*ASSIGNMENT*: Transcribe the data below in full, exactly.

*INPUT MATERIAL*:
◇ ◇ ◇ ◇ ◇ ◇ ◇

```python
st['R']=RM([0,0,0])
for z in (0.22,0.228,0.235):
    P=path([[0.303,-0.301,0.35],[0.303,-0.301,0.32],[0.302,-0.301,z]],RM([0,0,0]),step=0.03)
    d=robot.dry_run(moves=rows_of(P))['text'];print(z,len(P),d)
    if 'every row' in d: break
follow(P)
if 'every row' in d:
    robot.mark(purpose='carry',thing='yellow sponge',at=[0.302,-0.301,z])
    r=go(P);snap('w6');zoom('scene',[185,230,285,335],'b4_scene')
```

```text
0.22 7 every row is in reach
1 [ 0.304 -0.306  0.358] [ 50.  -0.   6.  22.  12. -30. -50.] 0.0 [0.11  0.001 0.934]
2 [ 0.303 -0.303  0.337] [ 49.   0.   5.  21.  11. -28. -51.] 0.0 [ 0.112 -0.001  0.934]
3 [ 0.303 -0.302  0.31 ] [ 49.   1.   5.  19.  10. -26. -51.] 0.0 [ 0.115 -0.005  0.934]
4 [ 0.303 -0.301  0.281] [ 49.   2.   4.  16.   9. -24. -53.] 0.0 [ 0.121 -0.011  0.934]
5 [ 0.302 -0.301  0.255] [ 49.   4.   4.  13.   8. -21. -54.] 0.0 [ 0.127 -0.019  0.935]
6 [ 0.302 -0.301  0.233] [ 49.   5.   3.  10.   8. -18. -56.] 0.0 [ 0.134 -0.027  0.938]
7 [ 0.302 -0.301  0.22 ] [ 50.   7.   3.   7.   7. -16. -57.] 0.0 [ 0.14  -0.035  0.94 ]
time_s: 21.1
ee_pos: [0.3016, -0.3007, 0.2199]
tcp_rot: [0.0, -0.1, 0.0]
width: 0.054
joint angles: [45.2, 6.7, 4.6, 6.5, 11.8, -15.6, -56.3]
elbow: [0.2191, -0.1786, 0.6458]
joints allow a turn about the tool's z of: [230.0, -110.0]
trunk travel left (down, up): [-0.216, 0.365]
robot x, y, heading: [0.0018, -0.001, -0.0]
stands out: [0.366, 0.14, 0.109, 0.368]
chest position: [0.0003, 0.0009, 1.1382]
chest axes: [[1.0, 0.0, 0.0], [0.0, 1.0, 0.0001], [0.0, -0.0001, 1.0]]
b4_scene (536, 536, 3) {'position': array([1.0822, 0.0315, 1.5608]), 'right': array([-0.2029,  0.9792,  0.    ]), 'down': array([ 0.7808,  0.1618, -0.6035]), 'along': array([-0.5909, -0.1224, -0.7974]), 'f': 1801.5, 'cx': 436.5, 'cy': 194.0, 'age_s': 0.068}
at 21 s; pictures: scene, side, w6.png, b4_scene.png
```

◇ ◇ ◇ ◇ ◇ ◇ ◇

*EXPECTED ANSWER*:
```python
st['R']=RM([0,0,0])
for z in (0.22,0.228,0.235):
    P=path([[0.303,-0.301,0.35],[0.303,-0.301,0.32],[0.302,-0.301,z]],RM([0,0,0]),step=0.03)
    d=robot.dry_run(moves=rows_of(P))['text'];print(z,len(P),d)
    if 'every row' in d: break
follow(P)
if 'every row' in d:
    robot.mark(purpose='carry',thing='yellow sponge',at=[0.302,-0.301,z])
    r=go(P);snap('w6');zoom('scene',[185,230,285,335],'b4_scene')
```

```text
0.22 7 every row is in reach
1 [ 0.304 -0.306  0.358] [ 50.  -0.   6.  22.  12. -30. -50.] 0.0 [0.11  0.001 0.934]
2 [ 0.303 -0.303  0.337] [ 49.   0.   5.  21.  11. -28. -51.] 0.0 [ 0.112 -0.001  0.934]
3 [ 0.303 -0.302  0.31 ] [ 49.   1.   5.  19.  10. -26. -51.] 0.0 [ 0.115 -0.005  0.934]
4 [ 0.303 -0.301  0.281] [ 49.   2.   4.  16.   9. -24. -53.] 0.0 [ 0.121 -0.011  0.934]
5 [ 0.302 -0.301  0.255] [ 49.   4.   4.  13.   8. -21. -54.] 0.0 [ 0.127 -0.019  0.935]
6 [ 0.302 -0.301  0.233] [ 49.   5.   3.  10.   8. -18. -56.] 0.0 [ 0.134 -0.027  0.938]
7 [ 0.302 -0.301  0.22 ] [ 50.   7.   3.   7.   7. -16. -57.] 0.0 [ 0.14  -0.035  0.94 ]
time_s: 21.1
ee_pos: [0.3016, -0.3007, 0.2199]
tcp_rot: [0.0, -0.1, 0.0]
width: 0.054
joint angles: [45.2, 6.7, 4.6, 6.5, 11.8, -15.6, -56.3]
elbow: [0.2191, -0.1786, 0.6458]
joints allow a turn about the tool's z of: [230.0, -110.0]
trunk travel left (down, up): [-0.216, 0.365]
robot x, y, heading: [0.0018, -0.001, -0.0]
stands out: [0.366, 0.14, 0.109, 0.368]
chest position: [0.0003, 0.0009, 1.1382]
chest axes: [[1.0, 0.0, 0.0], [0.0, 1.0, 0.0001], [0.0, -0.0001, 1.0]]
b4_scene (536, 536, 3) {'position': array([1.0822, 0.0315, 1.5608]), 'right': array([-0.2029,  0.9792,  0.    ]), 'down': array([ 0.7808,  0.1618, -0.6035]), 'along': array([-0.5909, -0.1224, -0.7974]), 'f': 1801.5, 'cx': 436.5, 'cy': 194.0, 'age_s': 0.068}
at 21 s; pictures: scene, side, w6.png, b4_scene.png
```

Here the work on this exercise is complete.